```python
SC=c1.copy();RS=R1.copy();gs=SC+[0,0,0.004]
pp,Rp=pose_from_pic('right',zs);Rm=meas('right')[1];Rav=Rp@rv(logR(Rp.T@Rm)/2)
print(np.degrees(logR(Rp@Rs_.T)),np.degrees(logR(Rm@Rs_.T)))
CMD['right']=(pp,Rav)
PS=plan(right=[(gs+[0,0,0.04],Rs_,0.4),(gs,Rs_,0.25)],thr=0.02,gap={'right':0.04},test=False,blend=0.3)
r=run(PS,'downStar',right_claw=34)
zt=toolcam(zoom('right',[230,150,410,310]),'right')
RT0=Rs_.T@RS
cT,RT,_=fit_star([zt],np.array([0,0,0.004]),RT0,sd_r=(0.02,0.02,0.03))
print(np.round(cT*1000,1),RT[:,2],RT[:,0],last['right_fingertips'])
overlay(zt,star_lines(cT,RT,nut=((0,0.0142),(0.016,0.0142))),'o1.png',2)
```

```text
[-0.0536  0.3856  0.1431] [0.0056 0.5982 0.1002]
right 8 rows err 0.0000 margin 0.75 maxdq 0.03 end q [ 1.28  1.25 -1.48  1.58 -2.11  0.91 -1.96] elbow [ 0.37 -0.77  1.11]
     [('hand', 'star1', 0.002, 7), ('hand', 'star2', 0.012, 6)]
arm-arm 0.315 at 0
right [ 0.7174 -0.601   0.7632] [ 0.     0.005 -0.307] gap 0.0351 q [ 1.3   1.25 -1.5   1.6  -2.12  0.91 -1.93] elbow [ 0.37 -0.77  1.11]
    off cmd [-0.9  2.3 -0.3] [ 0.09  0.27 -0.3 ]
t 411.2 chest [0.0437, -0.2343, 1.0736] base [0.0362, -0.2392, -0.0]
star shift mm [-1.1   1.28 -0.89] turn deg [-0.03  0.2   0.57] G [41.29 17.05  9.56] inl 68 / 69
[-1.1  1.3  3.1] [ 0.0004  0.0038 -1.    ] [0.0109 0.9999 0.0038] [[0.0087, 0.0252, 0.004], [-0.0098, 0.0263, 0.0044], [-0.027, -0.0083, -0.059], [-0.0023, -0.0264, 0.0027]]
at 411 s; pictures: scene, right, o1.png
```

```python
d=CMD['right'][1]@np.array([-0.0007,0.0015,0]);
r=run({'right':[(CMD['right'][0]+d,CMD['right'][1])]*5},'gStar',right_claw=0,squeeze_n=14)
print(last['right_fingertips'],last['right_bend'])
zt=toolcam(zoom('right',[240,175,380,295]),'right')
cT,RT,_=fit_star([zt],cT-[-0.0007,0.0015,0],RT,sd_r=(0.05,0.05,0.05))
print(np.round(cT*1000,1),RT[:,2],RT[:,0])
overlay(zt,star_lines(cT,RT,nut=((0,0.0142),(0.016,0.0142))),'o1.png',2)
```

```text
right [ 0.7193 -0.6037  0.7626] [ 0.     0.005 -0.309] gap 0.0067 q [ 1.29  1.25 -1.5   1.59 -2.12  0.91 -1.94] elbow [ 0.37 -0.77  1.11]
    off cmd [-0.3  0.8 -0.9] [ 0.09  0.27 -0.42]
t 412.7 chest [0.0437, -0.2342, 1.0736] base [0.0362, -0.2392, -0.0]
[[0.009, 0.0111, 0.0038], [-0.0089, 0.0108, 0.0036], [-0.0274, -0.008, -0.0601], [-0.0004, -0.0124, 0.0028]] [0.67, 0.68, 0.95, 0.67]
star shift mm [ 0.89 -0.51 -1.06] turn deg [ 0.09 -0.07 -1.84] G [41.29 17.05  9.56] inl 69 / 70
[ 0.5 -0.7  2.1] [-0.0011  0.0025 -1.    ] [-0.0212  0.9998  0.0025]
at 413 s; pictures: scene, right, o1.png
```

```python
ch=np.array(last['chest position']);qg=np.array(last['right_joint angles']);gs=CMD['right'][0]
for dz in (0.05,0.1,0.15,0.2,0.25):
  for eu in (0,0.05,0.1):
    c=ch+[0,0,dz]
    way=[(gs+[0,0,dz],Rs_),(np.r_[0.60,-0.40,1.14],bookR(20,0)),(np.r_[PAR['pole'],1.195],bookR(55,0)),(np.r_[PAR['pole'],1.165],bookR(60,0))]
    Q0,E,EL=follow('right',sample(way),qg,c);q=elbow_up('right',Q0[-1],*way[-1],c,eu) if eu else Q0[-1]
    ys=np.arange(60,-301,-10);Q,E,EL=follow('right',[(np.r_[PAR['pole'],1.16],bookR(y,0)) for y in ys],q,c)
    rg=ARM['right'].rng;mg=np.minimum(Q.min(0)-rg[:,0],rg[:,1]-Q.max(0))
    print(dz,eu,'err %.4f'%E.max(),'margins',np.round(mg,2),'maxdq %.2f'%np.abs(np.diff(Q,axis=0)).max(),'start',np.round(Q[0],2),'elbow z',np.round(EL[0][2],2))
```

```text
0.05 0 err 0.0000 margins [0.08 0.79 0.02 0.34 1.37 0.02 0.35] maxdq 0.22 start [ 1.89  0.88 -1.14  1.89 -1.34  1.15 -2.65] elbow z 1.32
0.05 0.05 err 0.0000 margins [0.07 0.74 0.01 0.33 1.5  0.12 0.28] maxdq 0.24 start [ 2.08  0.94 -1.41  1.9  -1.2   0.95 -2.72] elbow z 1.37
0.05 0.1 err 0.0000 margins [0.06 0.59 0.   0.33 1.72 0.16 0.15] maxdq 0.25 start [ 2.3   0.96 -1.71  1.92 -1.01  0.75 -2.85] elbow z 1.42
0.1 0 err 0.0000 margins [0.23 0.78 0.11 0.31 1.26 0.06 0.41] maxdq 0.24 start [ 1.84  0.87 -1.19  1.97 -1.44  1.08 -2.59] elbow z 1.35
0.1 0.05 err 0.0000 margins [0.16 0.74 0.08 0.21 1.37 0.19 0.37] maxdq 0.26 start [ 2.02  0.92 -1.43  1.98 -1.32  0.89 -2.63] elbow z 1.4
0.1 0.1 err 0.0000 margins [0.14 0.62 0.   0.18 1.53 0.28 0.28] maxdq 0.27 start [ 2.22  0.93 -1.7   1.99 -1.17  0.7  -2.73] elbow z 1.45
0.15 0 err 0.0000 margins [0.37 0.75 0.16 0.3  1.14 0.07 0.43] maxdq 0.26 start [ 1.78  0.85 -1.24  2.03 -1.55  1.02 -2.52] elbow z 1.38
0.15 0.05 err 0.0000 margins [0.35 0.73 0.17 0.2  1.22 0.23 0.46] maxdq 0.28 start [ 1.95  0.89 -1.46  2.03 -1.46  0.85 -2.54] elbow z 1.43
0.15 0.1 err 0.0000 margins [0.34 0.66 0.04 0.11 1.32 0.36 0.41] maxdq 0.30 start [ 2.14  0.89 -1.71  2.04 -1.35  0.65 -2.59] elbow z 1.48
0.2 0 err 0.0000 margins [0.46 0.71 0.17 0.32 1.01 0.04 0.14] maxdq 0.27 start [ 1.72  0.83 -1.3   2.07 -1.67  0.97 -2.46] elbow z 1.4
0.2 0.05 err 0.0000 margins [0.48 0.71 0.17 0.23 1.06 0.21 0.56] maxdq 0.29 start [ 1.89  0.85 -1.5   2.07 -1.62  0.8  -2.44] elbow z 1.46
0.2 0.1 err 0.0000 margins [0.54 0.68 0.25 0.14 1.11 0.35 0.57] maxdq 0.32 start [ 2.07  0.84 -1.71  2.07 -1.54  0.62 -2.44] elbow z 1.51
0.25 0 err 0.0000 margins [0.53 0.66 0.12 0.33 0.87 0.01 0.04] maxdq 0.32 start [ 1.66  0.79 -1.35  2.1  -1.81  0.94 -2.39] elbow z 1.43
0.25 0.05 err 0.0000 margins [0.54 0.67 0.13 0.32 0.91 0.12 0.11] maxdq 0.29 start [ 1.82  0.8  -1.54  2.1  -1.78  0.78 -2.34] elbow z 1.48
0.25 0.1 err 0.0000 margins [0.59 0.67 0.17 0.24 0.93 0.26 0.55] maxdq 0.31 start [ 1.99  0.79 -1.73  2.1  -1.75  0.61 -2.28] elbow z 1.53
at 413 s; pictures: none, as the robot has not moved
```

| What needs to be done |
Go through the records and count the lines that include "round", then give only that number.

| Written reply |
3